87. Onlara (müşriklere), kendilerini kimin yarattığını sorarsan kesinlikle “Allah” diyeceklerdir. Öyleyse nereden o yalana sarılıyorlar?

RUM SURESİ

İniş Sırası: 84 • Mushaf Sırası: 30 • Mekki Sure • 60 Ayettir

Kovulmuş şeytandan Allah'a sığınırım.


12. Kıyamet saati geldiğinde suçluların umutları bitecektir.

13. Allah’a ortak saydıkları arasından bir şefaatçileri de olmayacaktır. Zaten ortak saydıklarını tanımazlıktan geleceklerdir.

14. Kıyamet saati geldiği gün, birbirlerinden[*] ayrılacakları gündür.

[*] Bakınız Tevkvir 81/4. Meâric 70/10-14, Müminûn 23/101

Medeni Sureler

BAKARA SURESİ

İniş Sırası: 87 • Mushaf Sırası: 2 • Medeni Sure • 286 Ayettir

Kovulmuş şeytandan Allah'a sığınırım.


48. Öyle bir günden çekinip korunun ki o gün kimse kimsenin yerine bedel ödemeyecek, kimseden şefaat[*] kabul edilmeyecek, kimseden tazminat alınmayacak ve kimseye yardım edilmeyecektir.

[*] Şefaat, birinin eşlik etmesini istemek, eşlik etmek veya arka çıkmaktır. (El-Ayn, Müfredât). Ayet, mahşer günü kimseye şefaat edilmeyeceğini açıkça bildirmektedir. Dünyada insanlar birine destek olabilirler. “İyi bir işe destek veren ondan bir pay alır; kötü bir işe destek veren de ondan dolayı bir sorumluluk üstlenir.” (Nisa 4/85) Cennete gitmiş biri, şirk günahı ile değil de diğer günahlarından dolayı cehennemde olan bir yakınını yanına isteyebilir. “Günahkarları, suya koşarcasına cehenneme sevk edeceğiz. Rahman’dan söz almış olanlar dışında kimse şefaate (birinden destek alma hakkına) sahip olamayacaktır.” (Meryem 19/86-87) İster dünyada ister cehenneme gitmiş biri için olsun, şefaat ancak Allah’ın onayıyla olabilir.


123. Öyle bir günden çekinip korunun ki o gün kimse kimsenin yerine ceza çekmeyecek, kimseden tazminat kabul edilmeyecek, şefaatin kimseye faydası olmayacak[*] ve kimseye yardım edilmeyecektir.

[*] Şefaat, birinin eşlik etmesini istemek, eşlik etmek veya arka çıkmaktır (el-Ayn, Müfredât).


254. Müminler! Size rızık olarak ne vermişsek, ondan hayra harcayın.

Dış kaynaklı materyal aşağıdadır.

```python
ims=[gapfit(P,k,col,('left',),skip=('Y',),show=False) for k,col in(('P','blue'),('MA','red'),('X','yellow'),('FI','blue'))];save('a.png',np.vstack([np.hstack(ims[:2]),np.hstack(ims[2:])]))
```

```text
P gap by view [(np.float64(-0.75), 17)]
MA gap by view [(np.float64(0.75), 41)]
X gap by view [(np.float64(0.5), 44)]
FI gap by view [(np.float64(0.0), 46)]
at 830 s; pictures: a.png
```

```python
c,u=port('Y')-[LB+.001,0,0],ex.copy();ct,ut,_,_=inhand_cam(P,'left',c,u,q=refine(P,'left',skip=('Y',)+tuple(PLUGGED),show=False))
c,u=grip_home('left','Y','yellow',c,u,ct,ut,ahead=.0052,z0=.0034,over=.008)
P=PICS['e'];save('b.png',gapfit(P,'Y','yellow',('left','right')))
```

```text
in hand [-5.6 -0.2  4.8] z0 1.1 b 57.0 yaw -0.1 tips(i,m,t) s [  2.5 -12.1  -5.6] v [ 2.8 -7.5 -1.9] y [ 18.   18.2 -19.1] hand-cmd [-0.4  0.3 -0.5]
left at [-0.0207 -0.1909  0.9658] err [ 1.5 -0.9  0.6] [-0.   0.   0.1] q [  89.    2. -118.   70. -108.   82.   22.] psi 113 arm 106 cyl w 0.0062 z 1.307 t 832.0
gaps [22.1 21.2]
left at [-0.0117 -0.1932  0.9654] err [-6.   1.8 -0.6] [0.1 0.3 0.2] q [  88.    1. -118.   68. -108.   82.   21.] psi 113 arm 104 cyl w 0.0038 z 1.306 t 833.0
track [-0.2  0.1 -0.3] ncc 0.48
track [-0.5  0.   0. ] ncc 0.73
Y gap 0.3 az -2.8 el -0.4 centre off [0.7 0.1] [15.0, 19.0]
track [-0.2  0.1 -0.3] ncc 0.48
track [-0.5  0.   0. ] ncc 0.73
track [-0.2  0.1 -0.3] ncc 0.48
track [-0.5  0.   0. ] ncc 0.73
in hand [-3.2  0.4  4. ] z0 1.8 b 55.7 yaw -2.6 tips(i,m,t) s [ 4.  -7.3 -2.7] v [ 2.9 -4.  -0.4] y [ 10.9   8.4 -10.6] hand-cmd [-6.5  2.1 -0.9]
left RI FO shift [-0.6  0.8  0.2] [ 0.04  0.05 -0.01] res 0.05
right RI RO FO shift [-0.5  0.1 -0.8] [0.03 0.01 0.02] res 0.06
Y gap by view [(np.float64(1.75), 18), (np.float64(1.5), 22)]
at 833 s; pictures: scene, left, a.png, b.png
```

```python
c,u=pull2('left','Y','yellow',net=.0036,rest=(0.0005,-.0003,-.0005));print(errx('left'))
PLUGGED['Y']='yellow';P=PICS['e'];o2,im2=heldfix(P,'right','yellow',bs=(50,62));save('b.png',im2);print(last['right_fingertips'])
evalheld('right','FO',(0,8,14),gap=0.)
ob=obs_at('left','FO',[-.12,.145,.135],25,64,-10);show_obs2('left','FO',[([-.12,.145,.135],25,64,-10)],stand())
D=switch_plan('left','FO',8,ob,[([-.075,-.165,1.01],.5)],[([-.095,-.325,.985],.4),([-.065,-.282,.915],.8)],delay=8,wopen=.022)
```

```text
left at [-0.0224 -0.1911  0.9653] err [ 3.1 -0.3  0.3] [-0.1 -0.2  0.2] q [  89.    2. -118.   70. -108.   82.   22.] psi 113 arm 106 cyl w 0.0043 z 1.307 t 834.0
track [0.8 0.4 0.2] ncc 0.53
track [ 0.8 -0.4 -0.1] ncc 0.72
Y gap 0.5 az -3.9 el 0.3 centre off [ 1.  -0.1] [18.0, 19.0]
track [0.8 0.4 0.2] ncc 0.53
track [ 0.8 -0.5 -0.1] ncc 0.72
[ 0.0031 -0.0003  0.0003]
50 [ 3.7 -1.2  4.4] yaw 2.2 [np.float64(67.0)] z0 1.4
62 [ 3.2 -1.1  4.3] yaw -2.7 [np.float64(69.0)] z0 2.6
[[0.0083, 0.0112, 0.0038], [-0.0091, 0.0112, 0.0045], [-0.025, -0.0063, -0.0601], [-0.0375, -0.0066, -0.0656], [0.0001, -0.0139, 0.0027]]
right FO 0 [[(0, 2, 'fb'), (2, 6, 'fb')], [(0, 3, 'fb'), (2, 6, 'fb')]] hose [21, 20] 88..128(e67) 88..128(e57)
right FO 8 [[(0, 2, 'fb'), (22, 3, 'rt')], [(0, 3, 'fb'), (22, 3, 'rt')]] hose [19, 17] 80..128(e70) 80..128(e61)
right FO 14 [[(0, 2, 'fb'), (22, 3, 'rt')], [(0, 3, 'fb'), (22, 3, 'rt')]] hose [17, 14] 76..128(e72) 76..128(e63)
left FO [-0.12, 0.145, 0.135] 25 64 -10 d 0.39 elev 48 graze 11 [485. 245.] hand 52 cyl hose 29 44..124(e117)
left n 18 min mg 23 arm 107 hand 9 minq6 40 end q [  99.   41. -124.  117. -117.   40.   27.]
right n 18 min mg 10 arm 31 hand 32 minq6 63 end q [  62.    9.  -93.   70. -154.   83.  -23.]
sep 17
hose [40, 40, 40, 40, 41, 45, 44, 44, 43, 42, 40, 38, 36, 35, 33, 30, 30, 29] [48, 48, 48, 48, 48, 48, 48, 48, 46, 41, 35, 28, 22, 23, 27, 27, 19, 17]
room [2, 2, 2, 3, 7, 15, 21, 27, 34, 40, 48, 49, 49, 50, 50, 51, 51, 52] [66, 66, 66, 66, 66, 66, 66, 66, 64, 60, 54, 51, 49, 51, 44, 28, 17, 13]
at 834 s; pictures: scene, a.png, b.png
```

Bunu; alışverişin, dostluğun ve şefaatin olmayacağı gün gelmeden yapın. Bunları görmemekte direnenler yanlışlar içindedirler.

255. O, Allah’tır. O’ndan başka ilah yoktur. Diridir, sürekli işinin başındadır. O’nu ne uyuklama tutar ne de uyku! Göklerde ve yerde olan her şey O’nundur. O’nun izni olmadan huzurunda şefaati (birinin yanında olmayı) kim göze alabilir?[1*] Onların şu anda yapmakta olduklarını da geçmişte yaptıklarını da O bilir. Onlar, O’nun bilgisinden izin verdiği kadarı dışında bir şey kavrayamazlar. Hâkimiyeti, gökleri de kapsar yeri de. Bu ikisini korumak O’na ağır gelmez. O yücedir, büyüktür.[2*]

[1*] Şefaat, birinin eşlik etmesini istemek, eşlik etmek veya arka çıkmaktır (el-Ayn, Müfredât).

[2*] Bu âyet vahdet-i vücudu reddetmektedir; çünkü vahdet-i vücuda göre Allah’tan başka varlık yoktur, varlık diye bilinenler onun gölgesidir. Onlara göre gölge de yoktur. Oysa "Göklerde ve yerde olan her şey O’nundur." ifadesi Allah dışındaki varlıkların gerçek olduğunu bildirmektedir.